Carole met elle aussi en lien sa propension à court-circuiter son besoin de maîtrise, et ses avancées en terme de « lâcher prise », avec la mise en place de mécanismes de défense par rapport à ses tendances à l’hypervigilance et à l’hypercontrôle ; mais aussi, et peut-être surtout, la plus grande « sérénité » dont elle bénéficie sur ce point aujourd’hui, avec le fait d’être « devenue actrice de [s] a vie », d’être sortie d’une période de « flou » et d’incertitudes, où elle n’avait « pas fait d’études » et n’avait « pas de boulot ».

« Mais c’est fatiguant… ? Non, ça l’est moins parce que maintenant j’ai quand même vraiment lâché

prise par rapport à plein de choses et puis j’ai mis en place de mécanismes de défense par rapport à moi, par rapport à mes… Je me connais (…) Je pense que je suis beaucoup mieux aujourd’hui aussi parce que le cours de ma vie, comment dire, je, je suis devenue actrice de ma vie.
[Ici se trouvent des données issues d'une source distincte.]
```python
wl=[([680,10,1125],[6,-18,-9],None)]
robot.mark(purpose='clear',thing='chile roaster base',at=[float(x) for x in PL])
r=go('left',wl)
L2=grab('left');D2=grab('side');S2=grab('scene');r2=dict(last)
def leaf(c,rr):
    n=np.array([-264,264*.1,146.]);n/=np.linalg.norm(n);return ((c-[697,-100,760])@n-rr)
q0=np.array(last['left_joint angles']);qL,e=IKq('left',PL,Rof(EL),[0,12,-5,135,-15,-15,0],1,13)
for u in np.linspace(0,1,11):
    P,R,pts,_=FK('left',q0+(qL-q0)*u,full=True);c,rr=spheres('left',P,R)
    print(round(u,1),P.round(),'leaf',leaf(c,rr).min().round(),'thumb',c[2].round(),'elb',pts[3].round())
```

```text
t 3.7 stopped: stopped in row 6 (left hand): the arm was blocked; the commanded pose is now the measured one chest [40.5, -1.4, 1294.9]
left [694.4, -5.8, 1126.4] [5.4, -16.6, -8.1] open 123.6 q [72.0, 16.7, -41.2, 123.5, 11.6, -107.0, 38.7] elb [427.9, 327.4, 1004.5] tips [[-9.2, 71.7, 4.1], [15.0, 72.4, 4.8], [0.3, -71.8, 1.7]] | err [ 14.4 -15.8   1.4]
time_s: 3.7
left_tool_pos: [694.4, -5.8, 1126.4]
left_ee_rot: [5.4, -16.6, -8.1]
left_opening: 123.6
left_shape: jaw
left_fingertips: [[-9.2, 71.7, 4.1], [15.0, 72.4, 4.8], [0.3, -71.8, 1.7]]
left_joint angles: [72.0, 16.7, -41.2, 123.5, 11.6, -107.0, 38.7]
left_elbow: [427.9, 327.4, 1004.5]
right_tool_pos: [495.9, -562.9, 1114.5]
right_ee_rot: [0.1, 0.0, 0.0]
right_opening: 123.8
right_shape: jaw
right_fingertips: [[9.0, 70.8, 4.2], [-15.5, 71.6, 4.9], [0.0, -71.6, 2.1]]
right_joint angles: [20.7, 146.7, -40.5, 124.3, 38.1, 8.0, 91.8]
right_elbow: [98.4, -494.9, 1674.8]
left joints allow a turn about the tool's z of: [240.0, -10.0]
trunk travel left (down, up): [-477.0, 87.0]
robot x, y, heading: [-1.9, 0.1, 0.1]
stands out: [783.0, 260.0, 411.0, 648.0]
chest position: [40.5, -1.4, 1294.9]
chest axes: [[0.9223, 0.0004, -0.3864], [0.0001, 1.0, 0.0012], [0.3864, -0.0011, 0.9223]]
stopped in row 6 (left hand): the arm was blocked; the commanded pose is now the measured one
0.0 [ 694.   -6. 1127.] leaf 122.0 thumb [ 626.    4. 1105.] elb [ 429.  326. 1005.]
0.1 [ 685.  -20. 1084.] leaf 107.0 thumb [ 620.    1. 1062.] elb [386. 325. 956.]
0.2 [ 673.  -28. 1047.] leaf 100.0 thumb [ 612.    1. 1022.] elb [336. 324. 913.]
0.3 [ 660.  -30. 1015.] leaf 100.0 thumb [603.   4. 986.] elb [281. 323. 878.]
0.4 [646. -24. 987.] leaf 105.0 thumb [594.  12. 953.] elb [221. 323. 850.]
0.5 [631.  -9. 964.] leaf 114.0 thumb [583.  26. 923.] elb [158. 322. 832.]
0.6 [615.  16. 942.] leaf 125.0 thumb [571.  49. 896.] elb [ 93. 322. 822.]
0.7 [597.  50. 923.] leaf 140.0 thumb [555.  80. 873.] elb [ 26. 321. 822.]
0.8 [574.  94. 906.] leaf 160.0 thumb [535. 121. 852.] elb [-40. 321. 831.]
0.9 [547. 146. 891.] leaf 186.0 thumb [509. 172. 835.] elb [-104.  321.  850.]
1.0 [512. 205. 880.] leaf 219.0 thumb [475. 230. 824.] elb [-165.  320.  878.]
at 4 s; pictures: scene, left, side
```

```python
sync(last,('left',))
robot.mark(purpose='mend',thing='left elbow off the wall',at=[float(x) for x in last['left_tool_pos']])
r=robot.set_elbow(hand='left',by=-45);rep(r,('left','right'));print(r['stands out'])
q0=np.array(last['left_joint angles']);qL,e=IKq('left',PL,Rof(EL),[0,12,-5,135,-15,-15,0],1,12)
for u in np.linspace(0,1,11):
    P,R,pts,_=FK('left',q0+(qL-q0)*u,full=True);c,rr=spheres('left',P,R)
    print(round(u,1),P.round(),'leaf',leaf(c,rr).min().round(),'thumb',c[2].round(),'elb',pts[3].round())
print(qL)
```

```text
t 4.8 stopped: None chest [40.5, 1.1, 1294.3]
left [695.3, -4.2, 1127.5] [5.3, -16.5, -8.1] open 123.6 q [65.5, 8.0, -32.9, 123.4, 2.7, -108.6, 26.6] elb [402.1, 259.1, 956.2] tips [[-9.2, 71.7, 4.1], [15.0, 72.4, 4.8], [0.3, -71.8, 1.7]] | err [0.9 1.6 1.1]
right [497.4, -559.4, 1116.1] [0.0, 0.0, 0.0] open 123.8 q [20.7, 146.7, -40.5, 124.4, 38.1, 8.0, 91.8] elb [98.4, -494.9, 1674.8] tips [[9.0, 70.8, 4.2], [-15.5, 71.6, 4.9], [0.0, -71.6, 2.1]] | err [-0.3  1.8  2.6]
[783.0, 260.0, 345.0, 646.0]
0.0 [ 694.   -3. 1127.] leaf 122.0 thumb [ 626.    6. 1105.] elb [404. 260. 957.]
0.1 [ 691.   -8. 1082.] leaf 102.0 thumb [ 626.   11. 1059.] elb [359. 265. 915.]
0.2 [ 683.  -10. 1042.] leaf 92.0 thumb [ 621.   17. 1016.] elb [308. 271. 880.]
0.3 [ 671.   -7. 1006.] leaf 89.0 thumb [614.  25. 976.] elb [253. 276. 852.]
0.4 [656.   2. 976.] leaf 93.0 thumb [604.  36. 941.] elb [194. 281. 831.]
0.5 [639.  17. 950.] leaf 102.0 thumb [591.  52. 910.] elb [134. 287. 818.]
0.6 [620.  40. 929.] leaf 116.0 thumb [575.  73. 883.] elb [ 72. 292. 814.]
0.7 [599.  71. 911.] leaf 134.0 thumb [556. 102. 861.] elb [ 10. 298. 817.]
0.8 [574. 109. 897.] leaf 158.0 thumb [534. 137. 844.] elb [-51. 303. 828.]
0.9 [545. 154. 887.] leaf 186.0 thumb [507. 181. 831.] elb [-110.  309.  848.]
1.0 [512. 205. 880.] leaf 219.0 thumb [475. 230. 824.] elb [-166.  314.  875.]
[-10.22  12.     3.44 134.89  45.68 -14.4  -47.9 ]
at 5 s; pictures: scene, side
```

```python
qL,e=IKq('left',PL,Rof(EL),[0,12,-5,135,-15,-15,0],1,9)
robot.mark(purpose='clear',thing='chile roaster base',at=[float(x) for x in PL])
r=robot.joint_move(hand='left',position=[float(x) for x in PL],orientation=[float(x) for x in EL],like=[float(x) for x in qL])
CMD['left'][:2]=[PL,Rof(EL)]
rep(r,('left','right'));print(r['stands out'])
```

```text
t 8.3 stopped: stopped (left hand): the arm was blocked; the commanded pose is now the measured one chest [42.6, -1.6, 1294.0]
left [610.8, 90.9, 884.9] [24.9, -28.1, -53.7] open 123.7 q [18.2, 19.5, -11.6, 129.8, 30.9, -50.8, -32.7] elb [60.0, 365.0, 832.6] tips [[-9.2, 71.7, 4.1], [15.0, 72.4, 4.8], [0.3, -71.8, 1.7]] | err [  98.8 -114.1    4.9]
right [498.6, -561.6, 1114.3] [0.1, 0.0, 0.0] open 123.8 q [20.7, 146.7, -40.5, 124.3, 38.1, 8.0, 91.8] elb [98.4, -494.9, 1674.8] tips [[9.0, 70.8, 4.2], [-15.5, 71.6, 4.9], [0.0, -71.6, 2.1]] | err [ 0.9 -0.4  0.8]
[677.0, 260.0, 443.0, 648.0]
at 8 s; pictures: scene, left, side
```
Il y a des périodes, je pense que c’est beaucoup plus flou, quand j’avais pas fait d’études, quand j’avais pas de boulot, c’est quand même là… J’étais très finalement un peu en, en inquiétude, donc ben la famille me rassurait énormément parce qu’au moins, il y avait quelque chose de stable dans ma vie, mais voilà, aujourd’hui, c’est vrai que tout ça, je l’ai un peu mis de côté… Et puis, non, je suis capable de me laisser… Non, ça va, je me laisse surprendre par la vie quoi !… Heureusement parce que sinon, ce serait quand même un peu triste ! (rire) Non, non, non, j’ai vraiment cette idée, je, je suis plus sereine quoi ».

Le « lâcher-prise » vis-à-vis de la volonté de contrôle, la « posture d’accueil » vis-à-vis de la vie, par lesquels les interviewés désignent une tendance à « aller mieux », ne sont donc pas sans rapport, comme on va le voir ci-après de manière plus précise, avec les dynamiques du parcours et de l’expérience sociale ; avec l’activité sociale plus particulièrement, à travers laquelle l’individu se donne les moyens de faire quelque chose de son orphelinage.